I think for me there are a few different kinds of loneliness.

Physical loneliness..craving the human contact that only a lover can provide. Not to be taken lightly. Having such a deep and spiritual bond, their simple touch makes you feel connected and wanted and special.

Emotional loneliness..having someone who knows you so well that you don’t need to say any words, they just get it. Wether I was sad, angry, feeling let down or stressed. I always knew in my mind that they had my back and I had theirs. Someone to lean on and share your thoughts, hopes and dreams.

Mental loneliness..the everyday occurances that you sometimes take for granted in your life. Starting and cleaning off my car for me when it’s cold and snowy outside. Starting the coffee pot, making dinner for you, giving the dog a bath. The list goes on and on. These little things that one by one may not equal much but put them all together and they mean everything.

So yes, in complete honesty I’m struggling with severe loneliness. I have my children, only 1 close friend, my sisters and mother. My life is actually very busy from day to day. Yet I feel different versions of loneliness all day.

When alcohol took over my husbands life it took every part of me with it. I started telling him years ago that I was lonely and it scared me. Like it really scared me. I had never felt this way before. How could I be lonely? I know now it was because I was already detaching myself from him and him from me. Deep down I felt the pull to save myself from this emotional hell I was going thru. So I started shutting down, bit by bit. I just had no idea at the time why it was happening.

I’m not gonna lie, I relied to much on my AH to fill in the gaps. I let my world revolve around him, from the day we met. That’s on me and I’ll own it. I feel my loneliness comes out as anger, frustration, bitterness and I have to keep that in check. Al Anon has helped but I’m going to start looking for a therapist. I need a more one on one approach. I’m holding to much inside and I can feel myself breaking.

I agree it’s not something we talk about enough. Yet it plays a big role in our lives (mine at least).
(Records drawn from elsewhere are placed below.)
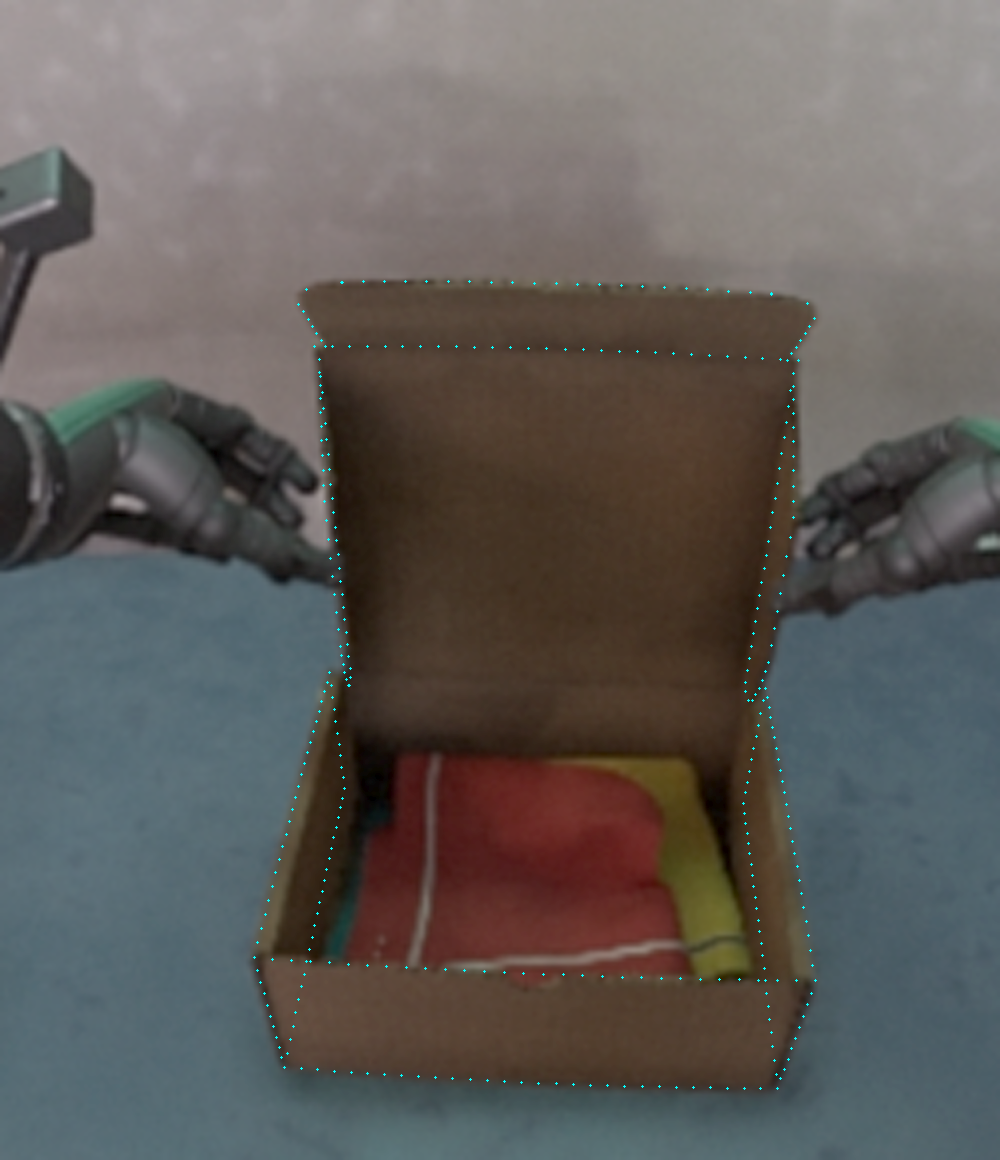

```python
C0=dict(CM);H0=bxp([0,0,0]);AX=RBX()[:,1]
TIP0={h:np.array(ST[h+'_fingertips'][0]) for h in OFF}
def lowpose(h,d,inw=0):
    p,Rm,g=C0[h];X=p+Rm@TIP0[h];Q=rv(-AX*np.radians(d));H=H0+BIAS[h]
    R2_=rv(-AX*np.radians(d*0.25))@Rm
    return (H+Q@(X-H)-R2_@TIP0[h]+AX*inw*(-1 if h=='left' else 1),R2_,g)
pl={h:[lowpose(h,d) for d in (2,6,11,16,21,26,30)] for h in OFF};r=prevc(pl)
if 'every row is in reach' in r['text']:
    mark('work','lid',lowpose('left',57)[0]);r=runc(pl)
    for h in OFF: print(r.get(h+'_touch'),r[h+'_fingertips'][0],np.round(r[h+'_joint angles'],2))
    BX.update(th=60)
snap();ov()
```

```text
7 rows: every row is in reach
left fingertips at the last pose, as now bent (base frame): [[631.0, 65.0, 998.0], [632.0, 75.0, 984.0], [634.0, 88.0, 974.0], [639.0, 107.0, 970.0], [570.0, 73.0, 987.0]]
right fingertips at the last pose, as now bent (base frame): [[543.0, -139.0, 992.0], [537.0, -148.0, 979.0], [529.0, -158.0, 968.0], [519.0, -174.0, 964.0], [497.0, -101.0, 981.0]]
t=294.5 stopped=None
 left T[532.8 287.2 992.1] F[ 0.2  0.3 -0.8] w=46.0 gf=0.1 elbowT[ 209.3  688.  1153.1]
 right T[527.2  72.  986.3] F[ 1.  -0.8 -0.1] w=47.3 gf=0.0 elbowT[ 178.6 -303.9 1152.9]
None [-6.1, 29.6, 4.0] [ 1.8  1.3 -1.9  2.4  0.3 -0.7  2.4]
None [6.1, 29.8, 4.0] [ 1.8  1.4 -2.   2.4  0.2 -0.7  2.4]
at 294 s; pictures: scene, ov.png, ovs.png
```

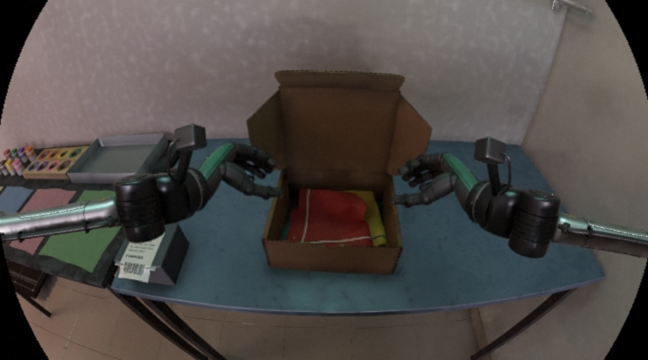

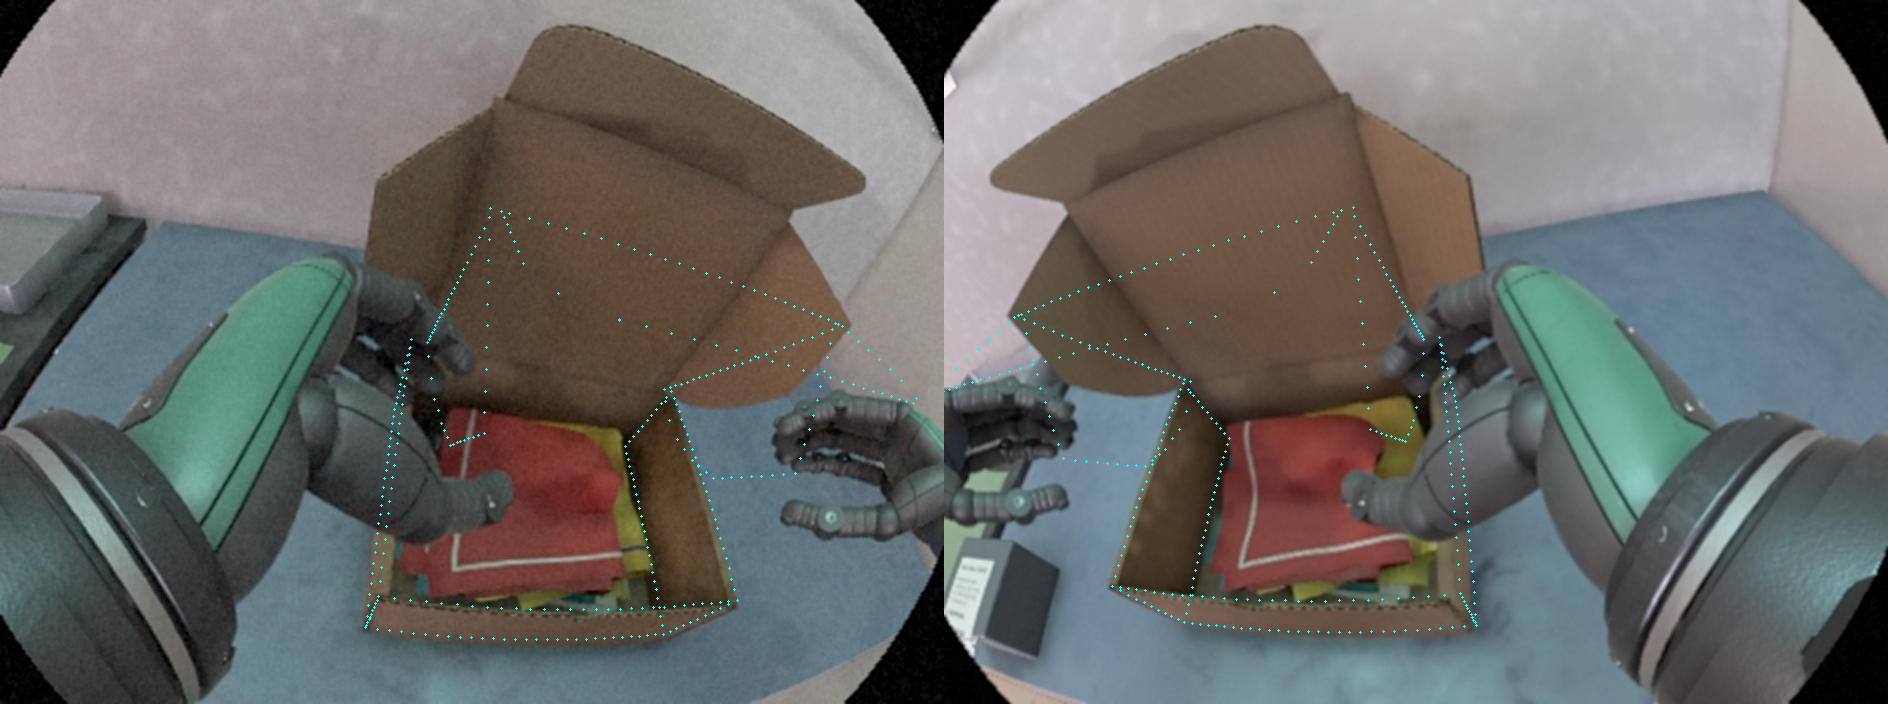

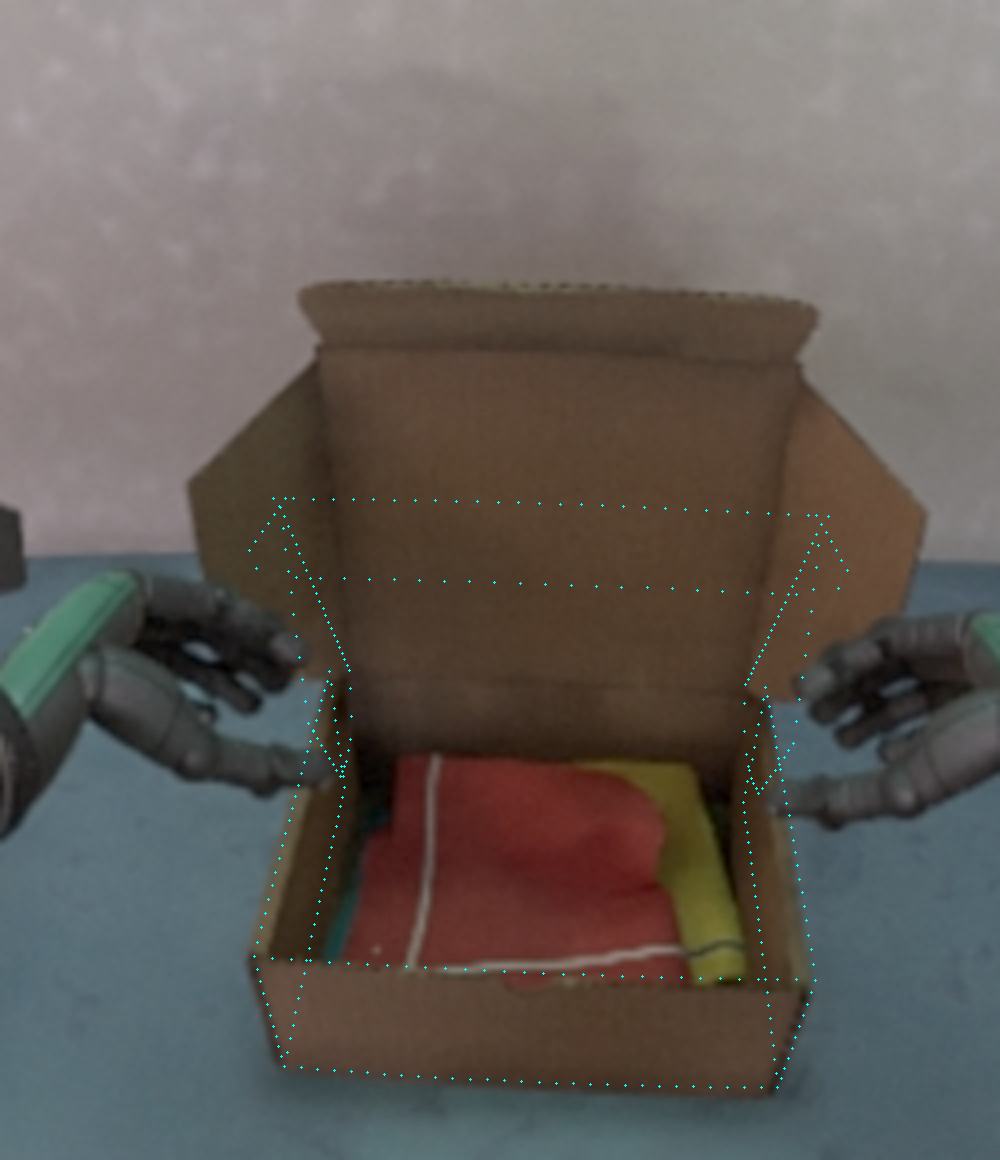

Phew.....it felt so good typing this all out and then I almost deleted it
Your post resonated with me as I have recently lost my alcoholic partner and over the years gradually detached to protect myself since I could see he was not improving. Then when he was diagnosed with liver failure I detached even more into my work, watching videos on demand, watercolor painting, gardening, shopping. He lived in privacy over his condition which then transferred over to me to live in privacy since he was so paranoid about what I would say to friends and family. I struggled with this because underneath it all he had the best of intentions and he had a heart of gold to help others in need, the homeless or people with addictions. He still contributed by arranging repairs at the house, cooking my breakfasts, lunches and meals, getting groceries and helping around the house. I also let my world revolve around him and convinced myself that I was strong enough to get through myself. I am now dealing with my grieving process and the friends and family I hid from because I just couldn't open up fully about his situation. I am in the process of trying to reset but trying to keep busy to not be lonely.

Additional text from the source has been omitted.